I don’t have time to cultivate this idea because I’m a fairly important person with a great deal of responsibilities, but one of you out there can feel free to take this and run with it. It’s the Body Count Fantasy League. Basically it works like this: Get a bunch of friends together and have a draft of actors/ actresses. Your sole goal is to produce the “team” with the highest movie kills. Past performances can count if you choose, but we’re really looking for a well-rounded group of dudes that love the thrill of the kill. (It also wouldn’t be bad to just start a blog tallying up movie kills. I’d actually like to read those statistics). My first pick would be Jason Statham, both for historical statistics and potential going forward.
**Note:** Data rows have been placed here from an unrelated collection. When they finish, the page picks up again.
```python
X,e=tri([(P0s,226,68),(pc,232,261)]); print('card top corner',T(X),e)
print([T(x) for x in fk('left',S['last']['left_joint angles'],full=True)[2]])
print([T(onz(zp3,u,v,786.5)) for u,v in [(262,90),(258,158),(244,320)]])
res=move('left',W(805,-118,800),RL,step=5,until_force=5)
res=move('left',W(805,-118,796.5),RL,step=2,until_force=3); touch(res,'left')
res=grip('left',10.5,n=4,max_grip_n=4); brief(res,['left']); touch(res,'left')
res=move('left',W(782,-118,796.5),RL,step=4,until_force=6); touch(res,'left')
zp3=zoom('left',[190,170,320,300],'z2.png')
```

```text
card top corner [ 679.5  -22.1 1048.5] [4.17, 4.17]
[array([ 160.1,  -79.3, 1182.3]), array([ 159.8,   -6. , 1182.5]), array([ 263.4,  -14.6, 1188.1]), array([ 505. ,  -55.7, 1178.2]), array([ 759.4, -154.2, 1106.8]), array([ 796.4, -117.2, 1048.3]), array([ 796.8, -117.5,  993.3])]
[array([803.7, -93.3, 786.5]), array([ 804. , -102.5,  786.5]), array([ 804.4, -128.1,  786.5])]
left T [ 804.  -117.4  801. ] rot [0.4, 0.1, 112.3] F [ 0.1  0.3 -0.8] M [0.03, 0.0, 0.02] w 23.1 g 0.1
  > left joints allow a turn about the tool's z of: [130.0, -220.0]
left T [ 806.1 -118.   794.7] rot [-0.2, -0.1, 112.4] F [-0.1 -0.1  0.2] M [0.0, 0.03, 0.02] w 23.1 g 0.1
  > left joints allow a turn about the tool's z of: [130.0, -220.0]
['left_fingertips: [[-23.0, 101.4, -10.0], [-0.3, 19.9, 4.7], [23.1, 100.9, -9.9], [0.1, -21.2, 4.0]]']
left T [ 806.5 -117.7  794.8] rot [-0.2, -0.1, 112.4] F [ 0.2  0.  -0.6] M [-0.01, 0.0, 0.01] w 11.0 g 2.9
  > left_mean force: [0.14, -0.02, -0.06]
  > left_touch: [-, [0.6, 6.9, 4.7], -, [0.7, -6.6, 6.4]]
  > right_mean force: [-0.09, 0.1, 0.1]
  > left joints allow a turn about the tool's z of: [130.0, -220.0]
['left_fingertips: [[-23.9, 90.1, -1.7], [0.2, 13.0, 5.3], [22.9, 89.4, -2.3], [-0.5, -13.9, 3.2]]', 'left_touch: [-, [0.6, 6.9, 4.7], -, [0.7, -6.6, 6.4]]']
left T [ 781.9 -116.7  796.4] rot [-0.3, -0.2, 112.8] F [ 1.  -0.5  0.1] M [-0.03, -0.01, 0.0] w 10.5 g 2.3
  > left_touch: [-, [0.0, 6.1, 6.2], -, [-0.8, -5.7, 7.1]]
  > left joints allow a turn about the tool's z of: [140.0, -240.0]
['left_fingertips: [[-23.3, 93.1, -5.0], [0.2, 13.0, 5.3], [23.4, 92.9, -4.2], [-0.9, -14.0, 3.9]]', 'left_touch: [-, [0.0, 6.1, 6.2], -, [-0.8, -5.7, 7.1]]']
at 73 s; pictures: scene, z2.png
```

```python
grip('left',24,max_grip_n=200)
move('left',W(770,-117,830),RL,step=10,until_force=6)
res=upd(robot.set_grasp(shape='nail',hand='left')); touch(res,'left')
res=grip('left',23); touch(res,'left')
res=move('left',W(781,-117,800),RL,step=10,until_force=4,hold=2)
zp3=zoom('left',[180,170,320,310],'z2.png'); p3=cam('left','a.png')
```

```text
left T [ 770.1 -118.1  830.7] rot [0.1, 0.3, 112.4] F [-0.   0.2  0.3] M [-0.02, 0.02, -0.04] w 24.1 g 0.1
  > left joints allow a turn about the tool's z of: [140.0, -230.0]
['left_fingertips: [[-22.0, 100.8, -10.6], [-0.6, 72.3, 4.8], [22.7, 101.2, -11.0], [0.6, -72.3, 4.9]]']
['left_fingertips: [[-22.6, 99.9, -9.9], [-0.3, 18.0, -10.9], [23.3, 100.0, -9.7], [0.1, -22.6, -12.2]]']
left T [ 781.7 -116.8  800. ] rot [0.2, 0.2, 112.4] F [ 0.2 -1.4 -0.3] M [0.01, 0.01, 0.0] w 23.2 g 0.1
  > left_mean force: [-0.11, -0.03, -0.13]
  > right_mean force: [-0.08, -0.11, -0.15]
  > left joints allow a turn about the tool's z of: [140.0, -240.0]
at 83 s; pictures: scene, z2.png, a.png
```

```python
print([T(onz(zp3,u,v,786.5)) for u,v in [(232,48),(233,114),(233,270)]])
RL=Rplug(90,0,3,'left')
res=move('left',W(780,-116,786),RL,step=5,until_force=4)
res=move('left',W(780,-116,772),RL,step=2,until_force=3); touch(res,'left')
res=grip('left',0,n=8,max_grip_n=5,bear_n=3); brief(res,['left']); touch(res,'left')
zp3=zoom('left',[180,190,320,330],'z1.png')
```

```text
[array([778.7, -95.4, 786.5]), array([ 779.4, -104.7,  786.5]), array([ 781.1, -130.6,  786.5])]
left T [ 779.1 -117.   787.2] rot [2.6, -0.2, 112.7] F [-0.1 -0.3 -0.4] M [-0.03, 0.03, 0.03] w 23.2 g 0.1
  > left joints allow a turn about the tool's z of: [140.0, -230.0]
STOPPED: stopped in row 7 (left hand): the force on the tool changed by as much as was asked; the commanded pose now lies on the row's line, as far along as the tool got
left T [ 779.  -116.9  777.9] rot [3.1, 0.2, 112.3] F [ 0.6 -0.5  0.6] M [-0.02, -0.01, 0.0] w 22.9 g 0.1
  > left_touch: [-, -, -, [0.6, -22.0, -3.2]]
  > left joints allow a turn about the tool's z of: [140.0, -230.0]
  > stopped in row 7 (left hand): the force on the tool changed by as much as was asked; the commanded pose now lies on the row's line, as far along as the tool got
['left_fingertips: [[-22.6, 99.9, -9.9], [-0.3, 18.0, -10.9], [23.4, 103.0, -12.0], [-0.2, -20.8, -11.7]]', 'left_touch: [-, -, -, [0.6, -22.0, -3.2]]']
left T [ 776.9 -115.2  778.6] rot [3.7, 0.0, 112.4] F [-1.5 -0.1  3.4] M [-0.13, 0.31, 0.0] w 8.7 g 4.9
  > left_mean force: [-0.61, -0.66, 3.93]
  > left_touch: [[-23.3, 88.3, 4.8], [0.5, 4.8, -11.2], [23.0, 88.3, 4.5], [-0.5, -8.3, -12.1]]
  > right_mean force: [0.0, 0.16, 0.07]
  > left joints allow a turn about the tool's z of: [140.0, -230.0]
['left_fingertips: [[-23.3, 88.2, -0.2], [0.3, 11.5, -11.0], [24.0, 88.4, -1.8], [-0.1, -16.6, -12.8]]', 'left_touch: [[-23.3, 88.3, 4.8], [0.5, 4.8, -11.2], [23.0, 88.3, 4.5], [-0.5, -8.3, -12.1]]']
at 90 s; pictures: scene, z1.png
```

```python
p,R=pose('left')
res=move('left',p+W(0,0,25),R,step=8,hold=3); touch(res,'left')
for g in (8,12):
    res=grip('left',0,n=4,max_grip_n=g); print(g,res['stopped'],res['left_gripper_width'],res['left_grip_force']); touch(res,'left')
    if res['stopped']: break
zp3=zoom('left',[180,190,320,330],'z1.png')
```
** Some of my other picks would include: Arnold Schwarzenegger (very impressive resume, and possibly the overall leader), Bruce Willis (The Die Hard franchise was a bloodbath), Liam Neeson (a sneaky late round pick based on Taken alone), and Robert Pattinson (who mostly just kills people by boring them to death).
Jason Statham’s adding to that body count with this new movie. To be honest, I didn’t even bother figuring out what the plot is. I’m just assuming he’s out to kill a bunch more people who wronged him in some way or are out to get him. Guy knows his wheelhouse and icing other actors is the way to go.
Director Gary McKendry makes his big screen debut with a savvy move. Turn the reins over to the Maestro of Massacre and let him conduct his symphony. The Rotten Watch for Killer Elite is 55%.
Which Rotten movie will have the highest final Tomatometer score?
Recapping last week
Great week for the Rotten Watch. We’ll start off with a perfect prediction.Straw Dogs (Predicted: 37% Actual: 37%) was an exact bullseye. Boo-yah. Haven’t had one of these in awhile but will file it away in my Greatest Hits.
Meanwhile, Drive (Predicted: 96% Actual: 93%) is right up there with the best. I had a bit of a head start on this one, but we’ll take it.
Finally, I Don’t Know How She Does It (Predicted: 43% Actual: 20%) was an unfortunate miss considering I bagged the whole premise in my writeup. Need to do better about following my gut.